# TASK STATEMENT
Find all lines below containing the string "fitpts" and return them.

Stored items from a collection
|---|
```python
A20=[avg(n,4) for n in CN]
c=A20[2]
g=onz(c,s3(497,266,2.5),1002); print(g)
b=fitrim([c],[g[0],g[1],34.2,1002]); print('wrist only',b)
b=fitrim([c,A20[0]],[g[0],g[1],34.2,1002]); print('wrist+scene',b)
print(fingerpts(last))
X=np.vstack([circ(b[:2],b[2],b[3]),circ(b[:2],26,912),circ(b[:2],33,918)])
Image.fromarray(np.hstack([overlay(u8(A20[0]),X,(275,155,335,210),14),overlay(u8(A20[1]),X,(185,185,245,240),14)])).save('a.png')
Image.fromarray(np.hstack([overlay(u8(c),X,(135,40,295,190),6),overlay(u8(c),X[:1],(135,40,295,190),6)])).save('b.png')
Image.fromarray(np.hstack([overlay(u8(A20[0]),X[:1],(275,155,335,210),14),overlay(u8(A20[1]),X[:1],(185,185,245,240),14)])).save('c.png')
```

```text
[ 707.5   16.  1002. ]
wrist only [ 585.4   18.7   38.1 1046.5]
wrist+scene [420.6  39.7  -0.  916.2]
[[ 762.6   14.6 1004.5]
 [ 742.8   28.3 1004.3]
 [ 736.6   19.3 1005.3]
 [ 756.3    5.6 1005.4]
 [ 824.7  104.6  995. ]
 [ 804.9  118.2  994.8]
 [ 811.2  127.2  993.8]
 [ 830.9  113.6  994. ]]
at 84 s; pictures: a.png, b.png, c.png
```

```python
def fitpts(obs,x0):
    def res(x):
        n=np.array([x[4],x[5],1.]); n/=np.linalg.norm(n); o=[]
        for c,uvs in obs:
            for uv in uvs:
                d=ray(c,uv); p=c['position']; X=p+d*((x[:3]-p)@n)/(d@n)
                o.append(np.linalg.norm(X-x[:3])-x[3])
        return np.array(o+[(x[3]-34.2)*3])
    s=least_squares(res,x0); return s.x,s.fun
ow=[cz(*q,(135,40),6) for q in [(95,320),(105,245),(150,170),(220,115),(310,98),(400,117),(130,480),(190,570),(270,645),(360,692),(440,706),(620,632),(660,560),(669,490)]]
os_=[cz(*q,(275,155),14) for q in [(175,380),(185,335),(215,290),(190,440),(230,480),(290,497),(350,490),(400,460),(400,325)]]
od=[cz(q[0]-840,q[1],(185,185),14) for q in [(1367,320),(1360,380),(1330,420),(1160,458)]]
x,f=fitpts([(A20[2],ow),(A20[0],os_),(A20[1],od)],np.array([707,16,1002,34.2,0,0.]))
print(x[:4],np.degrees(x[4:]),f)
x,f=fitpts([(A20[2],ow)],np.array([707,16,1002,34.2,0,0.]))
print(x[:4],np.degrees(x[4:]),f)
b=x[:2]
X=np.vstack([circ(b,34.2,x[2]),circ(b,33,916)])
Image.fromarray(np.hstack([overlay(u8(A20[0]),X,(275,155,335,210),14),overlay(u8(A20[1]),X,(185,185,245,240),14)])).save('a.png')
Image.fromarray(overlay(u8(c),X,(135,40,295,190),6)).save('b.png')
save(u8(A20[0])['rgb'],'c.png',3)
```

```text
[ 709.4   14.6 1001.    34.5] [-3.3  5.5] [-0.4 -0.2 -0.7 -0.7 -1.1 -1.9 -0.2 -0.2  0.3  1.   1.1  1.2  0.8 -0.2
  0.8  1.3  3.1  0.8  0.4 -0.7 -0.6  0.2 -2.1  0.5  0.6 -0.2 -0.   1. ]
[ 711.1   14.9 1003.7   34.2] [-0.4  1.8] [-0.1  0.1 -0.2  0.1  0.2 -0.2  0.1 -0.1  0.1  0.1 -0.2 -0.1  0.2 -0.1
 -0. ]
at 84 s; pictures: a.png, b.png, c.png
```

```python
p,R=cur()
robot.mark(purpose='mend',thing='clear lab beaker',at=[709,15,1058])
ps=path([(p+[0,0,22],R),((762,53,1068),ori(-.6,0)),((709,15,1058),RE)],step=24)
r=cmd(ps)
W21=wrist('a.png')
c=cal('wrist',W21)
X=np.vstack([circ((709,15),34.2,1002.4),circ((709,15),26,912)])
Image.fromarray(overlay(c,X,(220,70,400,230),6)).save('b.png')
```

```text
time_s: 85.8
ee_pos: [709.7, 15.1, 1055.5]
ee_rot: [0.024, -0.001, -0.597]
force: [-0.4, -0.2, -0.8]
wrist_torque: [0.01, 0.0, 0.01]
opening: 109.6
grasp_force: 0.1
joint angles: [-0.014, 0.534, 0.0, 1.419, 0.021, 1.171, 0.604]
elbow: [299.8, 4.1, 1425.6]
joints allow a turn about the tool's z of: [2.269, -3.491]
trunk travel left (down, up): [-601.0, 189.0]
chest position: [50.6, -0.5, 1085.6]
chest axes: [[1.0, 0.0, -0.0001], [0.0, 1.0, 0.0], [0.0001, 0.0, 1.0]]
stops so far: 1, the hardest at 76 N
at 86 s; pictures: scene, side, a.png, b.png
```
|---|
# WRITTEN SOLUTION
def fitpts(obs,x0):
x,f=fitpts([(A20[2],ow),(A20[0],os_),(A20[1],od)],np.array([707,16,1002,34.2,0,0.]))
x,f=fitpts([(A20[2],ow)],np.array([707,16,1002,34.2,0,0.]))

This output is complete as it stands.